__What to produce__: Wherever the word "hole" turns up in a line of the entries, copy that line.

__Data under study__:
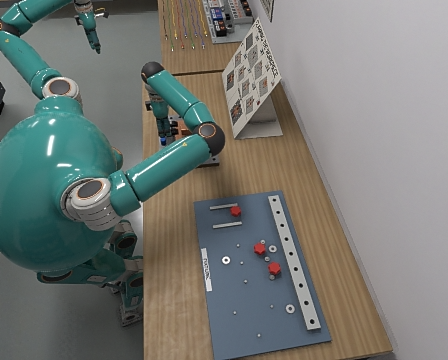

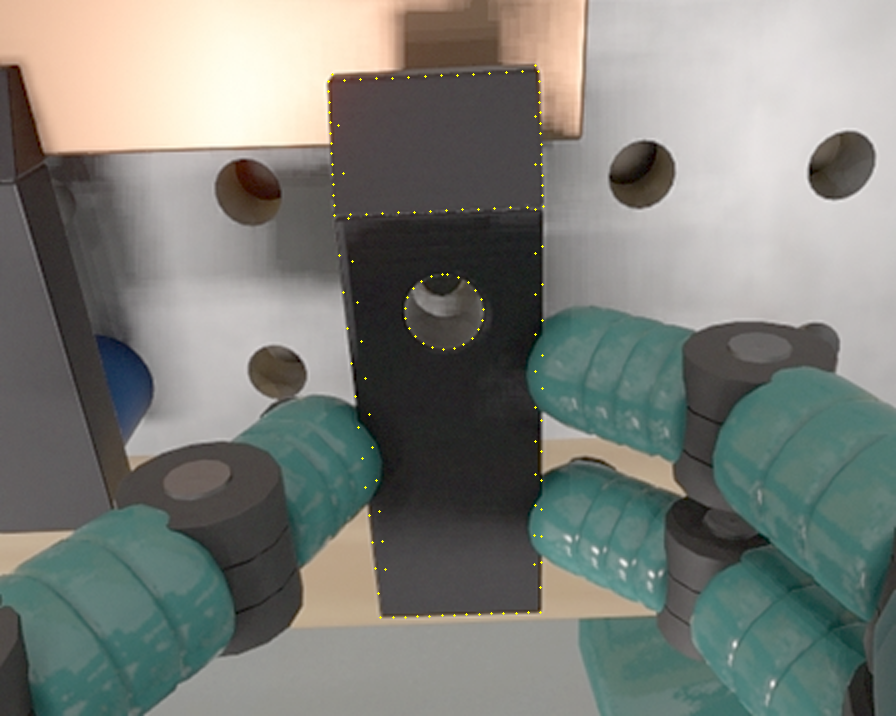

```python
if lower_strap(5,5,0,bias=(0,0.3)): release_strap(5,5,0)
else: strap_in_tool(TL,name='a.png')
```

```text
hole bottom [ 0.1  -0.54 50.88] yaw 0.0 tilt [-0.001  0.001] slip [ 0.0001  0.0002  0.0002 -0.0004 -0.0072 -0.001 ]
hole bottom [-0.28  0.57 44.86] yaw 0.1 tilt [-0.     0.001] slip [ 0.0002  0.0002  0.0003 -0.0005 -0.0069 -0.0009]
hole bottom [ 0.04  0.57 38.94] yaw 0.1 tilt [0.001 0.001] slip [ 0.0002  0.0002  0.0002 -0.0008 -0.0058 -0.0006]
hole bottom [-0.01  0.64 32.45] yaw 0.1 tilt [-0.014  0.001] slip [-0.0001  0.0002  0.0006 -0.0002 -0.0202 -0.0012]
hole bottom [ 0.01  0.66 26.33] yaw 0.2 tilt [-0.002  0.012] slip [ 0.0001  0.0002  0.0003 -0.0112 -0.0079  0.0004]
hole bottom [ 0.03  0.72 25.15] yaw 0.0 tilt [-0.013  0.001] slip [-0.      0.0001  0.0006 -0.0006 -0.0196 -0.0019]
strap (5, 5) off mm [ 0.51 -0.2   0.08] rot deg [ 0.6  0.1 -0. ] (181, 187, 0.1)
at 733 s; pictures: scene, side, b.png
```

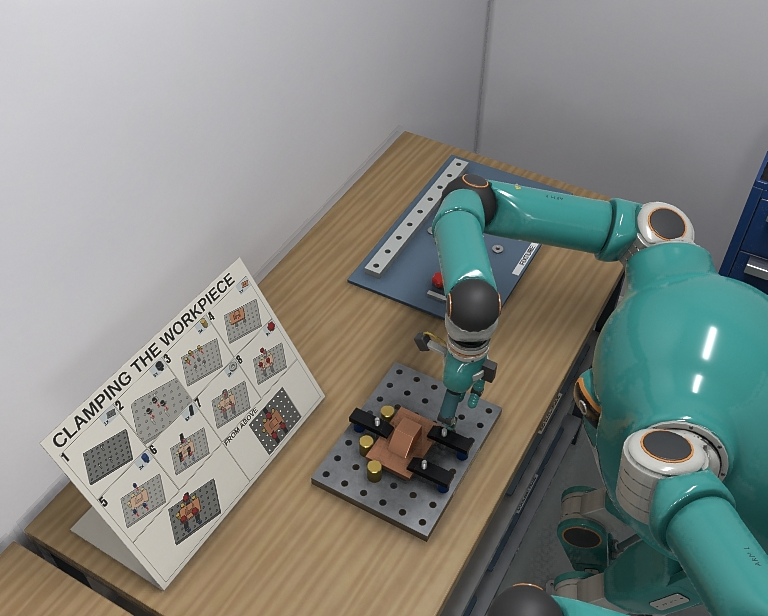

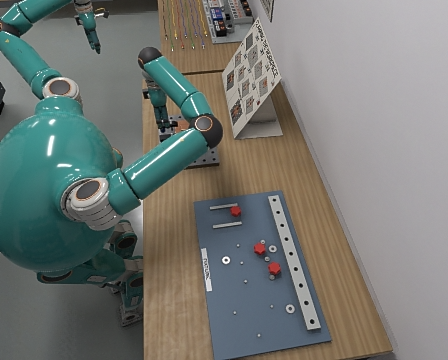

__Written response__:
hole bottom [ 0.1  -0.54 50.88] yaw 0.0 tilt [-0.001  0.001] slip [ 0.0001  0.0002  0.0002 -0.0004 -0.0072 -0.001 ]
hole bottom [-0.28  0.57 44.86] yaw 0.1 tilt [-0.     0.001] slip [ 0.0002  0.0002  0.0003 -0.0005 -0.0069 -0.0009]
hole bottom [ 0.04  0.57 38.94] yaw 0.1 tilt [0.001 0.001] slip [ 0.0002  0.0002  0.0002 -0.0008 -0.0058 -0.0006]
hole bottom [-0.01  0.64 32.45] yaw 0.1 tilt [-0.014  0.001] slip [-0.0001  0.0002  0.0006 -0.0002 -0.0202 -0.0012]
hole bottom [ 0.01  0.66 26.33] yaw 0.2 tilt [-0.002  0.012] slip [ 0.0001  0.0002  0.0003 -0.0112 -0.0079  0.0004]
hole bottom [ 0.03  0.72 25.15] yaw 0.0 tilt [-0.013  0.001] slip [-0.      0.0001  0.0006 -0.0006 -0.0196 -0.0019]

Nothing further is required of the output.